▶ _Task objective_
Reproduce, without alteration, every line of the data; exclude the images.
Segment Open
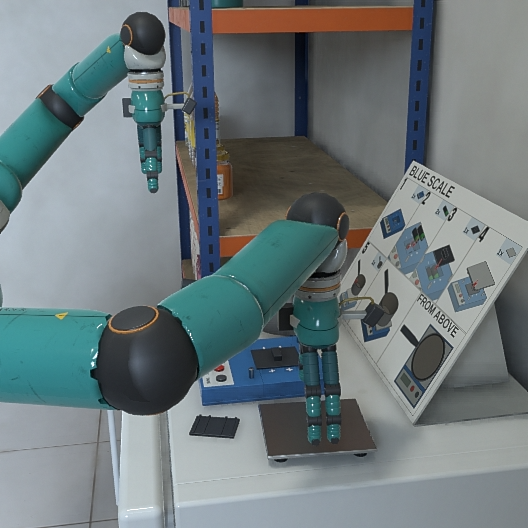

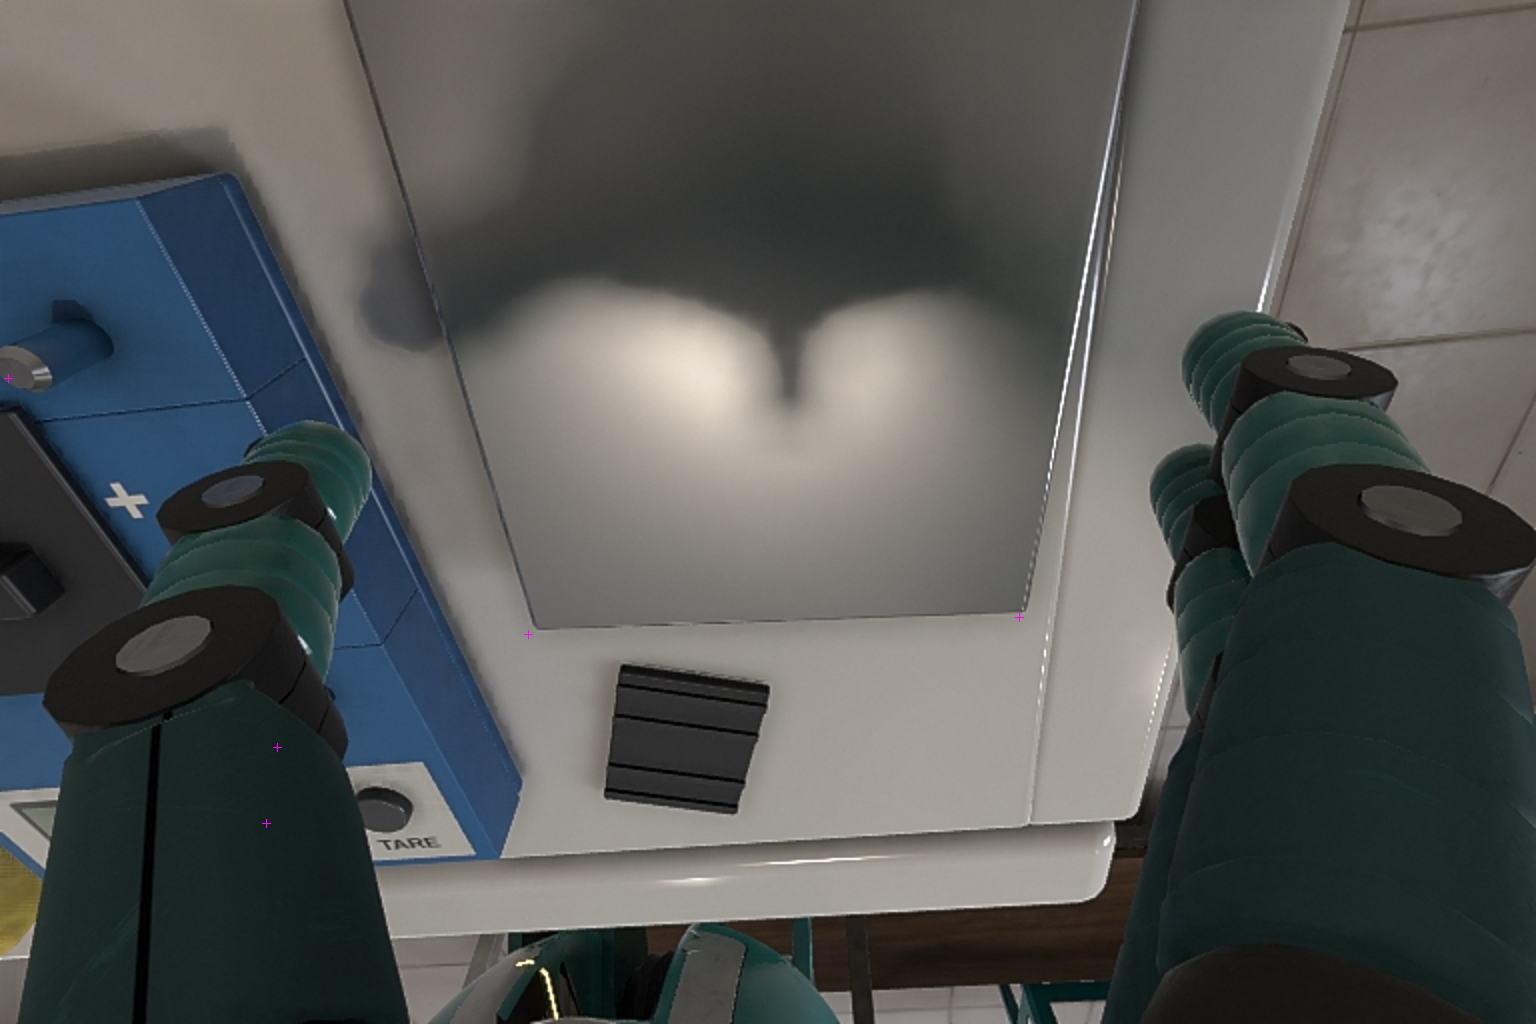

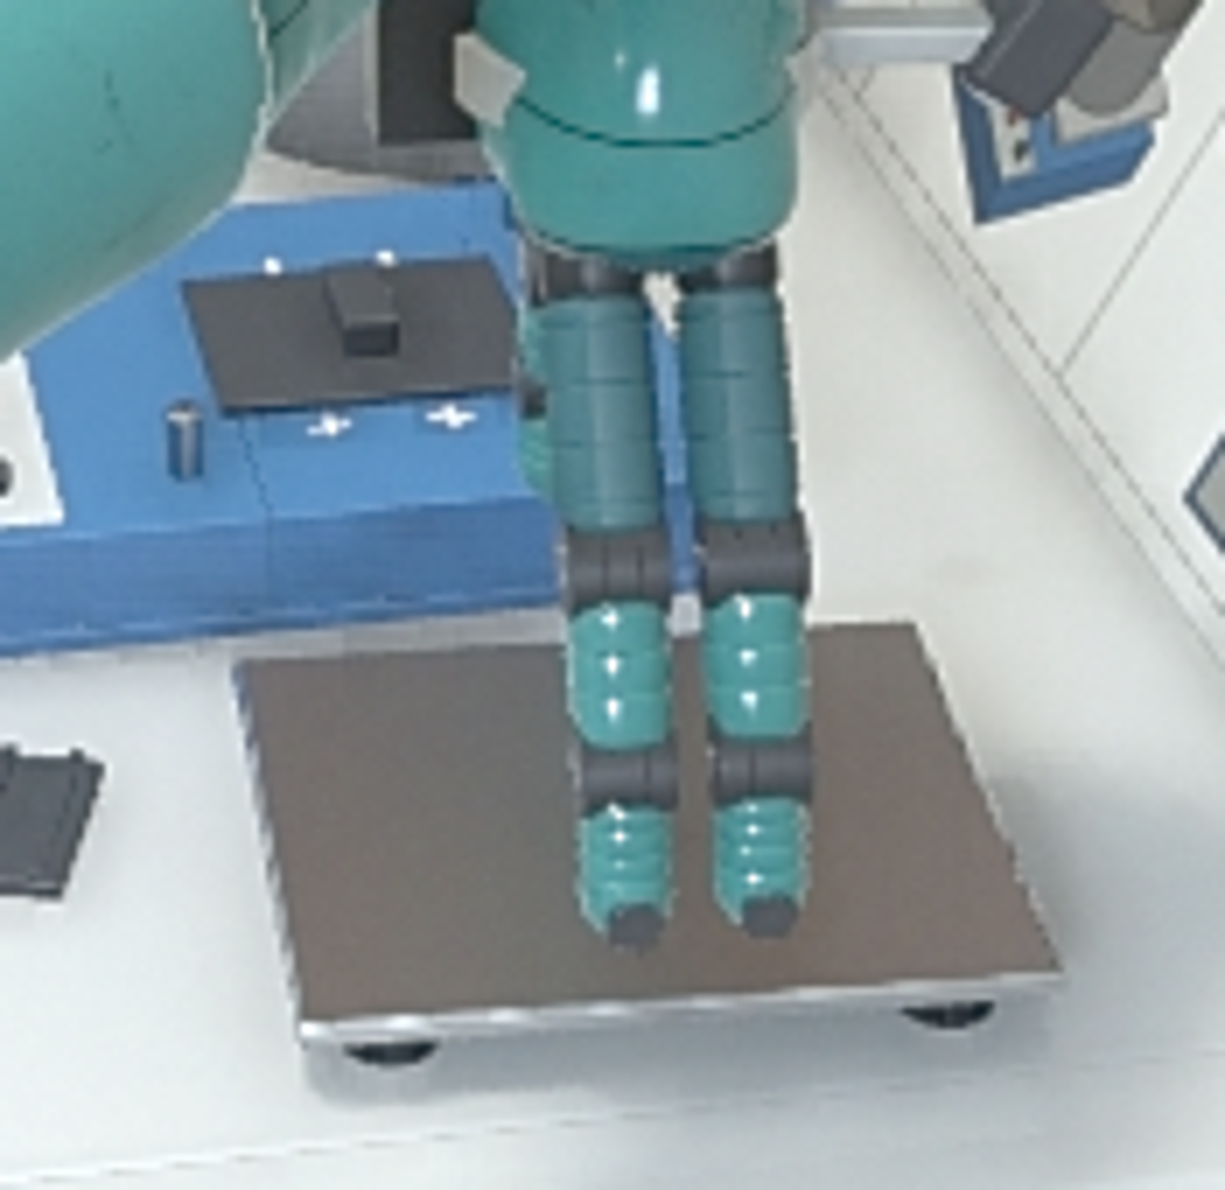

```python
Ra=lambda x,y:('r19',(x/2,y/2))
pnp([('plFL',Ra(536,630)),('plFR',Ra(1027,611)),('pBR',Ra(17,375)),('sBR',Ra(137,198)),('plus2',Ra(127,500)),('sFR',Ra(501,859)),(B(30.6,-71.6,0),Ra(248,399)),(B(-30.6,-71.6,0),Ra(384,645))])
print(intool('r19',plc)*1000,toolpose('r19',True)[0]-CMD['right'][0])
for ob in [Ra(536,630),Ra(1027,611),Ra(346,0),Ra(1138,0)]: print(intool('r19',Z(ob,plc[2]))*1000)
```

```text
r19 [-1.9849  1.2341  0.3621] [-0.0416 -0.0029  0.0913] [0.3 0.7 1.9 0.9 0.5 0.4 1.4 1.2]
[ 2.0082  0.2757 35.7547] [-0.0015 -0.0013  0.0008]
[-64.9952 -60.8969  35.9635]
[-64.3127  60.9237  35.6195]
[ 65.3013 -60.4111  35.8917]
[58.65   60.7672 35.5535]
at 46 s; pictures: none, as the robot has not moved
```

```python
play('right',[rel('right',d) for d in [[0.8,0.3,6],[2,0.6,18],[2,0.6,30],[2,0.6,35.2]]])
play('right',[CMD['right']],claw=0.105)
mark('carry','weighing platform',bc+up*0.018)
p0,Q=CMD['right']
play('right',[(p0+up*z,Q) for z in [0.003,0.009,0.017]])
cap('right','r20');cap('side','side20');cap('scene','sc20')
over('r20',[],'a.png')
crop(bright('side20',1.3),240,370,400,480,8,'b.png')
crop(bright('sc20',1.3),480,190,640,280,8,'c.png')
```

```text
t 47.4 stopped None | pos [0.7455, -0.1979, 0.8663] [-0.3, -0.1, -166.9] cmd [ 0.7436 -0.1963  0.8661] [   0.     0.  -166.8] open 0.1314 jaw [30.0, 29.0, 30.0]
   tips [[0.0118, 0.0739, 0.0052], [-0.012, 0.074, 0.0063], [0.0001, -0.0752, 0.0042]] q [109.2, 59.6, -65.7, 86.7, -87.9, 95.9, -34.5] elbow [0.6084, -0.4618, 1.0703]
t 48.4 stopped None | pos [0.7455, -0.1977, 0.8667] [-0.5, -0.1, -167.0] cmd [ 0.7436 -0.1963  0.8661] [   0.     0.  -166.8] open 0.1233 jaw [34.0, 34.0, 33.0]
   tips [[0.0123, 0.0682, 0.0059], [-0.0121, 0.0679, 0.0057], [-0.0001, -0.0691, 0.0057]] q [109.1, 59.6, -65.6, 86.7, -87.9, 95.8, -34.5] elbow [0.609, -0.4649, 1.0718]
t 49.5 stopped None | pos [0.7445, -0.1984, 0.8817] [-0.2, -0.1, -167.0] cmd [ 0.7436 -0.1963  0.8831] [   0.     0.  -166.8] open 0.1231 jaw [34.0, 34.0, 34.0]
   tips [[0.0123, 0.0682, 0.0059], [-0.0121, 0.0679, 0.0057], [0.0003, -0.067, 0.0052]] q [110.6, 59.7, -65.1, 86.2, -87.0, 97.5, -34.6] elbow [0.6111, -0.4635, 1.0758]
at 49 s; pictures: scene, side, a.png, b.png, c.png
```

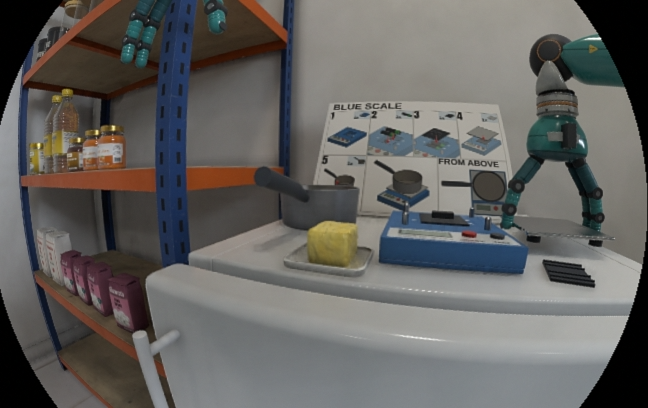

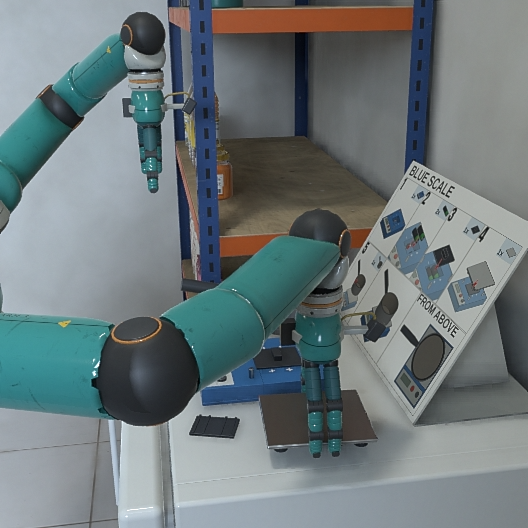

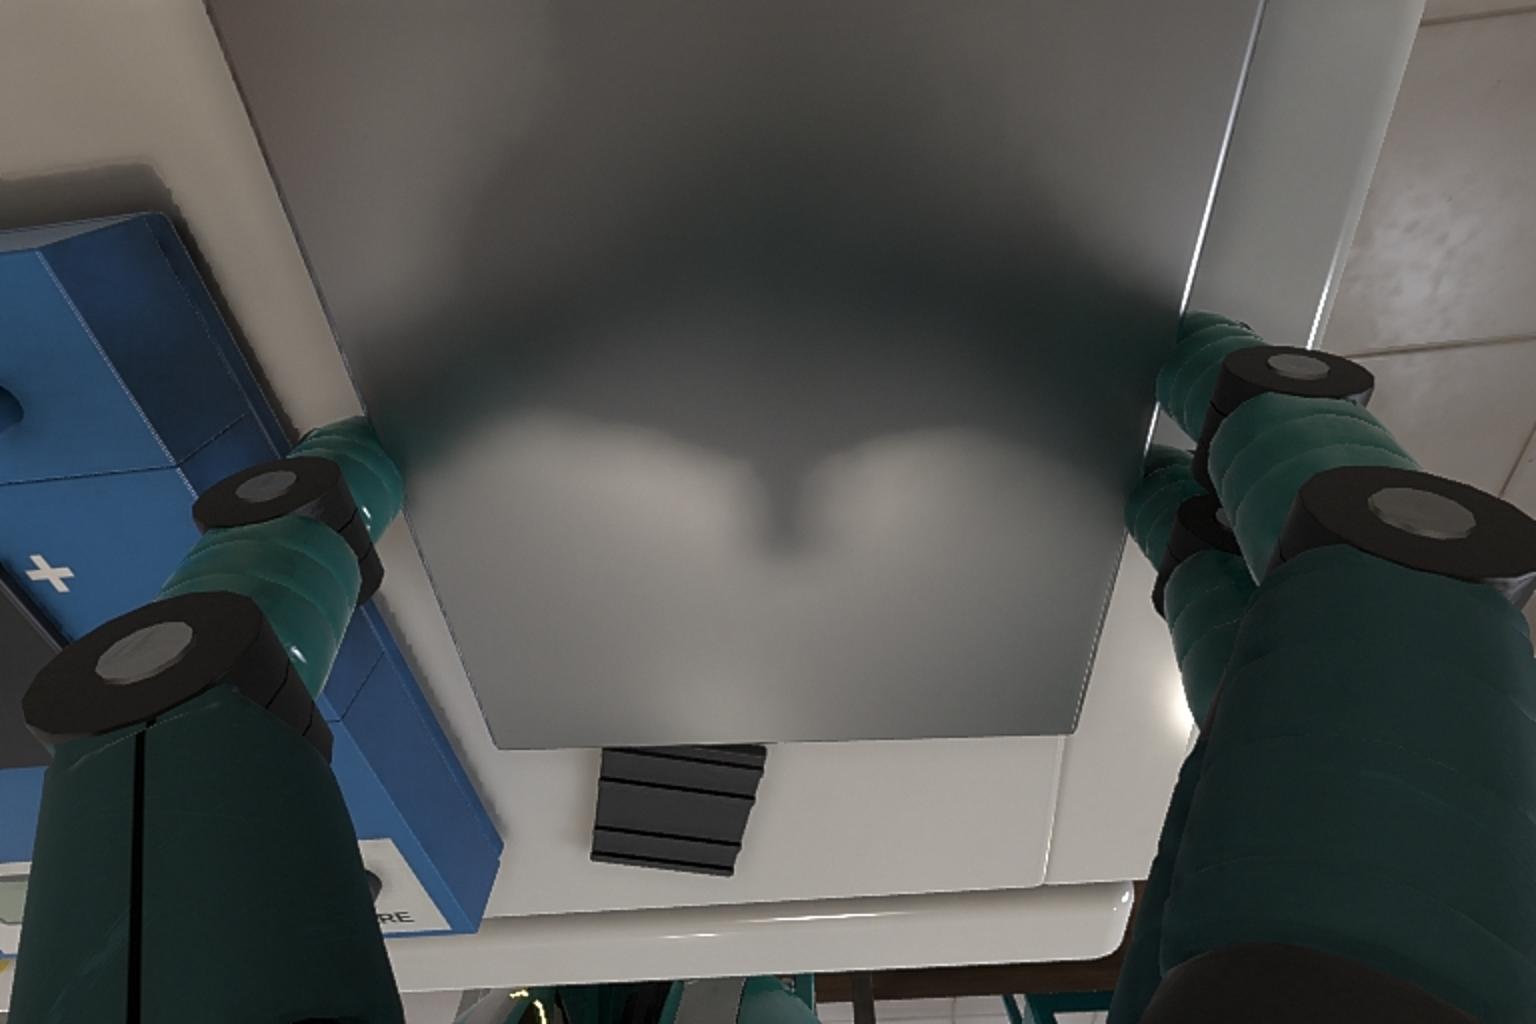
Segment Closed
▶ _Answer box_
```python
Ra=lambda x,y:('r19',(x/2,y/2))
pnp([('plFL',Ra(536,630)),('plFR',Ra(1027,611)),('pBR',Ra(17,375)),('sBR',Ra(137,198)),('plus2',Ra(127,500)),('sFR',Ra(501,859)),(B(30.6,-71.6,0),Ra(248,399)),(B(-30.6,-71.6,0),Ra(384,645))])
print(intool('r19',plc)*1000,toolpose('r19',True)[0]-CMD['right'][0])
for ob in [Ra(536,630),Ra(1027,611),Ra(346,0),Ra(1138,0)]: print(intool('r19',Z(ob,plc[2]))*1000)
```

```text
r19 [-1.9849  1.2341  0.3621] [-0.0416 -0.0029  0.0913] [0.3 0.7 1.9 0.9 0.5 0.4 1.4 1.2]
[ 2.0082  0.2757 35.7547] [-0.0015 -0.0013  0.0008]
[-64.9952 -60.8969  35.9635]
[-64.3127  60.9237  35.6195]
[ 65.3013 -60.4111  35.8917]
[58.65   60.7672 35.5535]
at 46 s; pictures: none, as the robot has not moved
```

```python
play('right',[rel('right',d) for d in [[0.8,0.3,6],[2,0.6,18],[2,0.6,30],[2,0.6,35.2]]])
play('right',[CMD['right']],claw=0.105)
mark('carry','weighing platform',bc+up*0.018)
p0,Q=CMD['right']
play('right',[(p0+up*z,Q) for z in [0.003,0.009,0.017]])
cap('right','r20');cap('side','side20');cap('scene','sc20')
over('r20',[],'a.png')
crop(bright('side20',1.3),240,370,400,480,8,'b.png')
crop(bright('sc20',1.3),480,190,640,280,8,'c.png')
```

```text
t 47.4 stopped None | pos [0.7455, -0.1979, 0.8663] [-0.3, -0.1, -166.9] cmd [ 0.7436 -0.1963  0.8661] [   0.     0.  -166.8] open 0.1314 jaw [30.0, 29.0, 30.0]
   tips [[0.0118, 0.0739, 0.0052], [-0.012, 0.074, 0.0063], [0.0001, -0.0752, 0.0042]] q [109.2, 59.6, -65.7, 86.7, -87.9, 95.9, -34.5] elbow [0.6084, -0.4618, 1.0703]
t 48.4 stopped None | pos [0.7455, -0.1977, 0.8667] [-0.5, -0.1, -167.0] cmd [ 0.7436 -0.1963  0.8661] [   0.     0.  -166.8] open 0.1233 jaw [34.0, 34.0, 33.0]
   tips [[0.0123, 0.0682, 0.0059], [-0.0121, 0.0679, 0.0057], [-0.0001, -0.0691, 0.0057]] q [109.1, 59.6, -65.6, 86.7, -87.9, 95.8, -34.5] elbow [0.609, -0.4649, 1.0718]
t 49.5 stopped None | pos [0.7445, -0.1984, 0.8817] [-0.2, -0.1, -167.0] cmd [ 0.7436 -0.1963  0.8831] [   0.     0.  -166.8] open 0.1231 jaw [34.0, 34.0, 34.0]
   tips [[0.0123, 0.0682, 0.0059], [-0.0121, 0.0679, 0.0057], [0.0003, -0.067, 0.0052]] q [110.6, 59.7, -65.1, 86.2, -87.0, 97.5, -34.6] elbow [0.6111, -0.4635, 1.0758]
at 49 s; pictures: scene, side, a.png, b.png, c.png
```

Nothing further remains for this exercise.